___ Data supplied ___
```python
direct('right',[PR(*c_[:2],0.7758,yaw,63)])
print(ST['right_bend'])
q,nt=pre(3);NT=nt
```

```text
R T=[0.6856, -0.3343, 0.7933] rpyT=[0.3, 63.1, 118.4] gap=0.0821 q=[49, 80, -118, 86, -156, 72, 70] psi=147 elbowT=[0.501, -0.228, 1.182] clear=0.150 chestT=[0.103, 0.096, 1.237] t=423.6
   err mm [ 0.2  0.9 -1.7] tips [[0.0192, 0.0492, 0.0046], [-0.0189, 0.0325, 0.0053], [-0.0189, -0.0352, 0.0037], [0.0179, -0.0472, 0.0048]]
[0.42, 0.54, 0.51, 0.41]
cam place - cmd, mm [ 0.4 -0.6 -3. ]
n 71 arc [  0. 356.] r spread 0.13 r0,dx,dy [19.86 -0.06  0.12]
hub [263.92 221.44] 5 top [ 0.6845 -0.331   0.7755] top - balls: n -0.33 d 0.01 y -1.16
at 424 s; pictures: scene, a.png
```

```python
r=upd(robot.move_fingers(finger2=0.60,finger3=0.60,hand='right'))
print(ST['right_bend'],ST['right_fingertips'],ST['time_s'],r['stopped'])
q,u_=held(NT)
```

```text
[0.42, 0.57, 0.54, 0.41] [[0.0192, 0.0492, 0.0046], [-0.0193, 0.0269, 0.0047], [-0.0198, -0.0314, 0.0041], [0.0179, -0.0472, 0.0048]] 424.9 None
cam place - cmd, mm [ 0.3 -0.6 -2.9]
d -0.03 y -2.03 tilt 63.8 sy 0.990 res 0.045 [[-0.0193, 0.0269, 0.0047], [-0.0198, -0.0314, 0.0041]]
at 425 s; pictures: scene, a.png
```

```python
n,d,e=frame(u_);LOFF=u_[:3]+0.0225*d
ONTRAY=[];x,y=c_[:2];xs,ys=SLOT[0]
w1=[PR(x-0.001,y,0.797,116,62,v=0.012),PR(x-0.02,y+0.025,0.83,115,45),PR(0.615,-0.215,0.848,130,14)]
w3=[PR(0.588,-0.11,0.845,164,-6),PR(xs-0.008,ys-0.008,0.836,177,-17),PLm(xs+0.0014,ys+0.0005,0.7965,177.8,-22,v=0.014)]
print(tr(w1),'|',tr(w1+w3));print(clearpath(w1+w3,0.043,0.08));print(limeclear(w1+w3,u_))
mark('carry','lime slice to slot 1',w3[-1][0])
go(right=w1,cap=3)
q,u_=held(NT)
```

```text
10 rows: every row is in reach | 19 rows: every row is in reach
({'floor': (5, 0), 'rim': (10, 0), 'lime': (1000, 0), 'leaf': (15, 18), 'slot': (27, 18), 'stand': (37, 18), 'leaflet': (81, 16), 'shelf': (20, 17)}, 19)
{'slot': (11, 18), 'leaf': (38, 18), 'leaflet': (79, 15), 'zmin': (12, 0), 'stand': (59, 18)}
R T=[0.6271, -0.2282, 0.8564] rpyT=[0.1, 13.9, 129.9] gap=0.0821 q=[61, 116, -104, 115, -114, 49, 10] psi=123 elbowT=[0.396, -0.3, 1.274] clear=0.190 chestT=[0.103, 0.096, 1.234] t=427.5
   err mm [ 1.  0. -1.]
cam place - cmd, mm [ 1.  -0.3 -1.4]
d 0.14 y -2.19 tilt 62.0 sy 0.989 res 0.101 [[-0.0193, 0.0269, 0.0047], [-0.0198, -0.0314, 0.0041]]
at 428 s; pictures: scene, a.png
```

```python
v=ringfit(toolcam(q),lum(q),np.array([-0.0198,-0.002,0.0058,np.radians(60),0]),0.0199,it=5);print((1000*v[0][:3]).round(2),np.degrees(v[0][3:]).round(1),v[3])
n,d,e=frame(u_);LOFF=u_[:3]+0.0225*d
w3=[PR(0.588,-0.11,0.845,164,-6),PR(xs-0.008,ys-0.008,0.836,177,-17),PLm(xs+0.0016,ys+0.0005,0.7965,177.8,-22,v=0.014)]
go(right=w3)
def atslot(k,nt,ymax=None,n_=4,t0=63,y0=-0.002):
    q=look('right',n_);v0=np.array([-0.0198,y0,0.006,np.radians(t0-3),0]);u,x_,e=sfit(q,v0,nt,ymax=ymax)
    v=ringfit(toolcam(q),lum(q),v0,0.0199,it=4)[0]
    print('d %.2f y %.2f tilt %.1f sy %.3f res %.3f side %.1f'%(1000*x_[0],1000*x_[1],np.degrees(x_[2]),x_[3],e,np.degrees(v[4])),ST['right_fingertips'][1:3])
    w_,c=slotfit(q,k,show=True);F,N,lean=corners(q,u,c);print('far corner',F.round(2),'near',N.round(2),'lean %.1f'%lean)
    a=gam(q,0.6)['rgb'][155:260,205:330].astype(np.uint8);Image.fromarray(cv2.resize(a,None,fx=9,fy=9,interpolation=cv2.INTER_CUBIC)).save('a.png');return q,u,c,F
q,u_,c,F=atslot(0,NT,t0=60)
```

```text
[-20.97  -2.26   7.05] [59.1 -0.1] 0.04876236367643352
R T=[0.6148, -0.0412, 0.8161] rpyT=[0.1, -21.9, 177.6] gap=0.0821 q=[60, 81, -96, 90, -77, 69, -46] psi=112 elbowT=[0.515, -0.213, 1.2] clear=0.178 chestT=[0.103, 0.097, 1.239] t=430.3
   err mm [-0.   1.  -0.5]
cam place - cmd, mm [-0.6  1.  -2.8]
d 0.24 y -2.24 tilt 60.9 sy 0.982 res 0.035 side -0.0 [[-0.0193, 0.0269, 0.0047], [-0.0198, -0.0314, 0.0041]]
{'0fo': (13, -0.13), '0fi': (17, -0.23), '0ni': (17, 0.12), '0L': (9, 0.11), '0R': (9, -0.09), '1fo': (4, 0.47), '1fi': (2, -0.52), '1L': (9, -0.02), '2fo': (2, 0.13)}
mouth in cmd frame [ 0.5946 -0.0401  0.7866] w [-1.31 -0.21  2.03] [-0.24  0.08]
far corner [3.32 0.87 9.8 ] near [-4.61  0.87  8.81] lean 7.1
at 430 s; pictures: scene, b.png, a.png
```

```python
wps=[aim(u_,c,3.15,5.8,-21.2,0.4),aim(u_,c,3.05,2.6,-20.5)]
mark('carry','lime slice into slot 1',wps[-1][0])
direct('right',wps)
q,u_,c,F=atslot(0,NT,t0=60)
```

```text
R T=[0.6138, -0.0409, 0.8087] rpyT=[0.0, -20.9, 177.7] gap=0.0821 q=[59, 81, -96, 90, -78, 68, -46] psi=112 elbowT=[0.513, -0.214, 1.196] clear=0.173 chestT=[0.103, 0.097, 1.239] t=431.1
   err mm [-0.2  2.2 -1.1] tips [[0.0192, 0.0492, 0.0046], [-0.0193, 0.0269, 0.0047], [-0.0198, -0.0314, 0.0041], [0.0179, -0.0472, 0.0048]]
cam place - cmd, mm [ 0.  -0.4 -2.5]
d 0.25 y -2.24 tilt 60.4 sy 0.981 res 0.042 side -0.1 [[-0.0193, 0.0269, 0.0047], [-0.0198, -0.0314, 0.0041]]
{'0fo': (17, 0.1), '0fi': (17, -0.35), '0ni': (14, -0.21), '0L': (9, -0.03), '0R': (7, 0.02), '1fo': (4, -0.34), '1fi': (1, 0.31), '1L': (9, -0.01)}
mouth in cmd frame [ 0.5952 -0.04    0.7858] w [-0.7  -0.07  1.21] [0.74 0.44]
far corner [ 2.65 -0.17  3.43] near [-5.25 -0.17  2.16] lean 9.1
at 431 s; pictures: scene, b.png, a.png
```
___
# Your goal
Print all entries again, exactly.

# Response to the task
```python
direct('right',[PR(*c_[:2],0.7758,yaw,63)])
print(ST['right_bend'])
q,nt=pre(3);NT=nt
```

```text
R T=[0.6856, -0.3343, 0.7933] rpyT=[0.3, 63.1, 118.4] gap=0.0821 q=[49, 80, -118, 86, -156, 72, 70] psi=147 elbowT=[0.501, -0.228, 1.182] clear=0.150 chestT=[0.103, 0.096, 1.237] t=423.6
   err mm [ 0.2  0.9 -1.7] tips [[0.0192, 0.0492, 0.0046], [-0.0189, 0.0325, 0.0053], [-0.0189, -0.0352, 0.0037], [0.0179, -0.0472, 0.0048]]
[0.42, 0.54, 0.51, 0.41]
cam place - cmd, mm [ 0.4 -0.6 -3. ]
n 71 arc [  0. 356.] r spread 0.13 r0,dx,dy [19.86 -0.06  0.12]
hub [263.92 221.44] 5 top [ 0.6845 -0.331   0.7755] top - balls: n -0.33 d 0.01 y -1.16
at 424 s; pictures: scene, a.png
```

```python
r=upd(robot.move_fingers(finger2=0.60,finger3=0.60,hand='right'))
print(ST['right_bend'],ST['right_fingertips'],ST['time_s'],r['stopped'])
q,u_=held(NT)
```

```text
[0.42, 0.57, 0.54, 0.41] [[0.0192, 0.0492, 0.0046], [-0.0193, 0.0269, 0.0047], [-0.0198, -0.0314, 0.0041], [0.0179, -0.0472, 0.0048]] 424.9 None
cam place - cmd, mm [ 0.3 -0.6 -2.9]
d -0.03 y -2.03 tilt 63.8 sy 0.990 res 0.045 [[-0.0193, 0.0269, 0.0047], [-0.0198, -0.0314, 0.0041]]
at 425 s; pictures: scene, a.png
```

```python
n,d,e=frame(u_);LOFF=u_[:3]+0.0225*d
ONTRAY=[];x,y=c_[:2];xs,ys=SLOT[0]
w1=[PR(x-0.001,y,0.797,116,62,v=0.012),PR(x-0.02,y+0.025,0.83,115,45),PR(0.615,-0.215,0.848,130,14)]
w3=[PR(0.588,-0.11,0.845,164,-6),PR(xs-0.008,ys-0.008,0.836,177,-17),PLm(xs+0.0014,ys+0.0005,0.7965,177.8,-22,v=0.014)]
print(tr(w1),'|',tr(w1+w3));print(clearpath(w1+w3,0.043,0.08));print(limeclear(w1+w3,u_))
mark('carry','lime slice to slot 1',w3[-1][0])
go(right=w1,cap=3)
q,u_=held(NT)
```

```text
10 rows: every row is in reach | 19 rows: every row is in reach
({'floor': (5, 0), 'rim': (10, 0), 'lime': (1000, 0), 'leaf': (15, 18), 'slot': (27, 18), 'stand': (37, 18), 'leaflet': (81, 16), 'shelf': (20, 17)}, 19)
{'slot': (11, 18), 'leaf': (38, 18), 'leaflet': (79, 15), 'zmin': (12, 0), 'stand': (59, 18)}
R T=[0.6271, -0.2282, 0.8564] rpyT=[0.1, 13.9, 129.9] gap=0.0821 q=[61, 116, -104, 115, -114, 49, 10] psi=123 elbowT=[0.396, -0.3, 1.274] clear=0.190 chestT=[0.103, 0.096, 1.234] t=427.5
   err mm [ 1.  0. -1.]
cam place - cmd, mm [ 1.  -0.3 -1.4]
d 0.14 y -2.19 tilt 62.0 sy 0.989 res 0.101 [[-0.0193, 0.0269, 0.0047], [-0.0198, -0.0314, 0.0041]]
at 428 s; pictures: scene, a.png
```

```python
v=ringfit(toolcam(q),lum(q),np.array([-0.0198,-0.002,0.0058,np.radians(60),0]),0.0199,it=5);print((1000*v[0][:3]).round(2),np.degrees(v[0][3:]).round(1),v[3])
n,d,e=frame(u_);LOFF=u_[:3]+0.0225*d
w3=[PR(0.588,-0.11,0.845,164,-6),PR(xs-0.008,ys-0.008,0.836,177,-17),PLm(xs+0.0016,ys+0.0005,0.7965,177.8,-22,v=0.014)]
go(right=w3)
def atslot(k,nt,ymax=None,n_=4,t0=63,y0=-0.002):
    q=look('right',n_);v0=np.array([-0.0198,y0,0.006,np.radians(t0-3),0]);u,x_,e=sfit(q,v0,nt,ymax=ymax)
    v=ringfit(toolcam(q),lum(q),v0,0.0199,it=4)[0]
    print('d %.2f y %.2f tilt %.1f sy %.3f res %.3f side %.1f'%(1000*x_[0],1000*x_[1],np.degrees(x_[2]),x_[3],e,np.degrees(v[4])),ST['right_fingertips'][1:3])
    w_,c=slotfit(q,k,show=True);F,N,lean=corners(q,u,c);print('far corner',F.round(2),'near',N.round(2),'lean %.1f'%lean)
    a=gam(q,0.6)['rgb'][155:260,205:330].astype(np.uint8);Image.fromarray(cv2.resize(a,None,fx=9,fy=9,interpolation=cv2.INTER_CUBIC)).save('a.png');return q,u,c,F
q,u_,c,F=atslot(0,NT,t0=60)
```

```text
[-20.97  -2.26   7.05] [59.1 -0.1] 0.04876236367643352
R T=[0.6148, -0.0412, 0.8161] rpyT=[0.1, -21.9, 177.6] gap=0.0821 q=[60, 81, -96, 90, -77, 69, -46] psi=112 elbowT=[0.515, -0.213, 1.2] clear=0.178 chestT=[0.103, 0.097, 1.239] t=430.3
   err mm [-0.   1.  -0.5]
cam place - cmd, mm [-0.6  1.  -2.8]
d 0.24 y -2.24 tilt 60.9 sy 0.982 res 0.035 side -0.0 [[-0.0193, 0.0269, 0.0047], [-0.0198, -0.0314, 0.0041]]
{'0fo': (13, -0.13), '0fi': (17, -0.23), '0ni': (17, 0.12), '0L': (9, 0.11), '0R': (9, -0.09), '1fo': (4, 0.47), '1fi': (2, -0.52), '1L': (9, -0.02), '2fo': (2, 0.13)}
mouth in cmd frame [ 0.5946 -0.0401  0.7866] w [-1.31 -0.21  2.03] [-0.24  0.08]
far corner [3.32 0.87 9.8 ] near [-4.61  0.87  8.81] lean 7.1
at 430 s; pictures: scene, b.png, a.png
```

```python
wps=[aim(u_,c,3.15,5.8,-21.2,0.4),aim(u_,c,3.05,2.6,-20.5)]
mark('carry','lime slice into slot 1',wps[-1][0])
direct('right',wps)
q,u_,c,F=atslot(0,NT,t0=60)
```

```text
R T=[0.6138, -0.0409, 0.8087] rpyT=[0.0, -20.9, 177.7] gap=0.0821 q=[59, 81, -96, 90, -78, 68, -46] psi=112 elbowT=[0.513, -0.214, 1.196] clear=0.173 chestT=[0.103, 0.097, 1.239] t=431.1
   err mm [-0.2  2.2 -1.1] tips [[0.0192, 0.0492, 0.0046], [-0.0193, 0.0269, 0.0047], [-0.0198, -0.0314, 0.0041], [0.0179, -0.0472, 0.0048]]
cam place - cmd, mm [ 0.  -0.4 -2.5]
d 0.25 y -2.24 tilt 60.4 sy 0.981 res 0.042 side -0.1 [[-0.0193, 0.0269, 0.0047], [-0.0198, -0.0314, 0.0041]]
{'0fo': (17, 0.1), '0fi': (17, -0.35), '0ni': (14, -0.21), '0L': (9, -0.03), '0R': (7, 0.02), '1fo': (4, -0.34), '1fi': (1, 0.31), '1L': (9, -0.01)}
mouth in cmd frame [ 0.5952 -0.04    0.7858] w [-0.7  -0.07  1.21] [0.74 0.44]
far corner [ 2.65 -0.17  3.43] near [-5.25 -0.17  2.16] lean 9.1
at 431 s; pictures: scene, b.png, a.png
```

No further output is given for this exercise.